Wednesday, December 31, 2014

A Victorian Holiday Menu

My Christmas dinner this year was a simple and low-key affair. But after the gifts were unwrapped and the guests departed, I began to wonder how my ancestors may have celebrated the holiday along the Erie Canal years ago, and what they may have prepared and eaten.

Queen of the Household - Title Page
I found a sample Christmas dinner menu in Great-Grandma Nan's 1891 book of household hints, Queen of the Household:

- Clam or Oyster Soup
- Celery
- Baked Fish with Hollandaise Sauce
- Roast Turkey with Oyster Dressing
- Roast Duck with Onion Sauce

- Baked Potatoes and Sweet Potatoes
- Baked Squash
- Mashed Turnips
- Canned Corn (This was a surprise; presumably home-canned.)
- Stewed Tomatoes
- Graham Bread; Rolls
- Salmon or other Salad

- Plum Pudding
- Peach Pie
- Fruit and Nuts

- Coffee and Chocolate

Queen of the Household - Frontispiece
I don't know how many guests this elaborate menu was intended to serve, but I surmise that it must have taken a kitchen full of helpers to prepare and serve such a repast, with three different meat and fish dishes (no, four if you count the salmon salad!), two kinds of potatoes, four vegetables, and three desserts.

Our modern hosts and hostesses may typically simplify this menu to perhaps serve only the following: turkey with dressing, baked potatoes and sweet potatoes, squash or another favorite vegetable, dinner rolls, a green salad, and a pumpkin or mincemeat pie, followed by coffee or tea.

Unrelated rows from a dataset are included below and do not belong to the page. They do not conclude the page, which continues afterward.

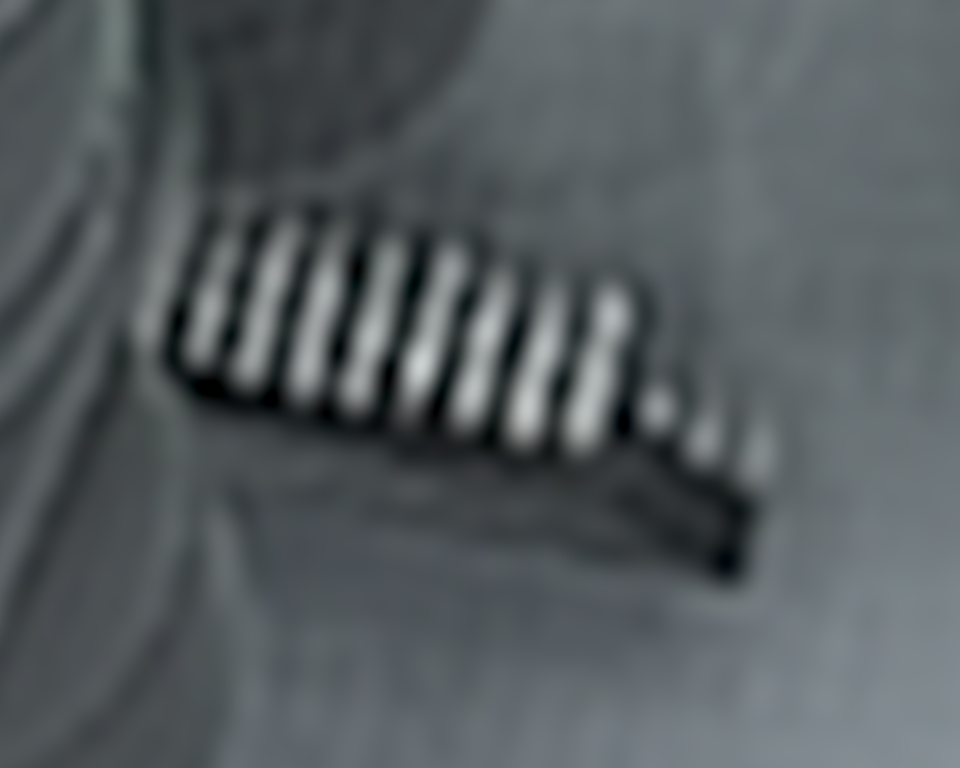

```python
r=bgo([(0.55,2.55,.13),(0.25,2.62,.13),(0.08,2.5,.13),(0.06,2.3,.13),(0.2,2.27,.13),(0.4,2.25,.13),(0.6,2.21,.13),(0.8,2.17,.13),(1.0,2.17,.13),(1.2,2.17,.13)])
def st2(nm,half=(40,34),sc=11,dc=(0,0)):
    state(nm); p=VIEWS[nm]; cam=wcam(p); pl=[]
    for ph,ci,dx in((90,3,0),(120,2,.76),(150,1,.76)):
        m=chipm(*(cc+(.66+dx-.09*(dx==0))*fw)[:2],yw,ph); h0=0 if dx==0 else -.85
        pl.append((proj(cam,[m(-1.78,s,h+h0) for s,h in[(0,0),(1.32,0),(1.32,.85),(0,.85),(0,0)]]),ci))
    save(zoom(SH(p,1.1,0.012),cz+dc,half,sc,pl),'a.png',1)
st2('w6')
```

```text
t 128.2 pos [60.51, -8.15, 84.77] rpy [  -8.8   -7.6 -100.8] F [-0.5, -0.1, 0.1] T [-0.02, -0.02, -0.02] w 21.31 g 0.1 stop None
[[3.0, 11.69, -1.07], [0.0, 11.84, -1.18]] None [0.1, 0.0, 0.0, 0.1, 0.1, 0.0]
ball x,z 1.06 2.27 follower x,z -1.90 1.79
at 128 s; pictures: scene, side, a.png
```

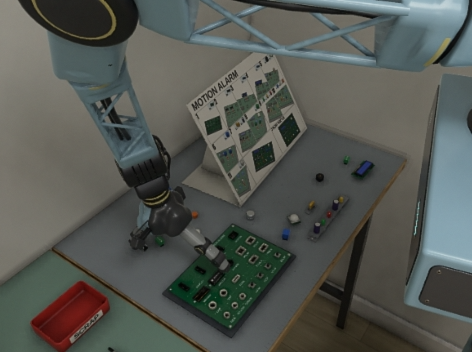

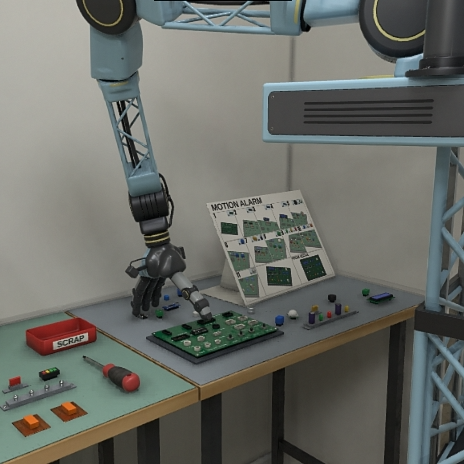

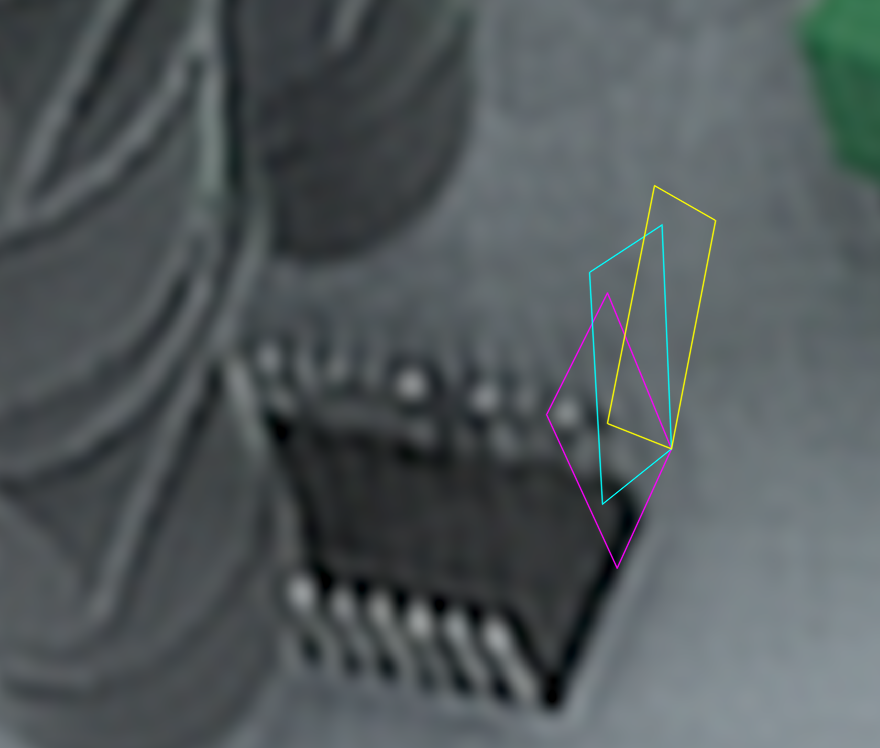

Perhaps next year, if I am ambitious, I'll try out the recipe for plum pudding as a surprise treat for my family:

Christmas Plum Pudding:

"Shred finely 3/4 pound beef suet, and add to it a pinch of salt, 1 1/2 pounds bread crumbs, 1/2 pound flour, 3/4 pound raisins, 3/4 pound currants, picked and dried, 2 ounces candied lemon and citron together, and 1/2 a large nutmeg; mix these thoroughly, then add 4 eggs and milk enough to moisten it, but not too much or the pudding will be heavy; tie in a pudding-cloth, well floured, and boil for 5 or 6 hours [!]; or, we think better when boiled in a mold, which should be well buttered before the mixture is put in.  The mold should not be quite full, and should be covered with 1 or 2 folds of paper, buttered and floured, and then with a floured pudding-cloth."

I find it curious that in five different recipes for "plum pudding," none of the recipes actually includes plums. They list other fruits, such as tart apples, raisins, currants, and citron. Some also include nutmeg, brandy or sherry, and as in the Christmas Plum Pudding, chopped beef suet.

As I wondered about why a "plum pudding" would not contain plums, I checked the definition of "plum" in my American Heritage Dictionary, and found a less-well-known meaning: "A raisin, when added to a pudding or cake." That answered my question about "why no plums in a plum pudding."

Rather than attempt such an elaborate dessert for my next holiday dinner, I might try a simpler recipe from Grandma Nan's cookbook: Poor Man's Pudding  --  "Take 1 quart milk, 6 eggs, 6 tablespoons flour, and a little salt; bake 1/2 hour; use butter and sugar dip." Or better yet - an instant chocolate pudding from the supermarket . . . !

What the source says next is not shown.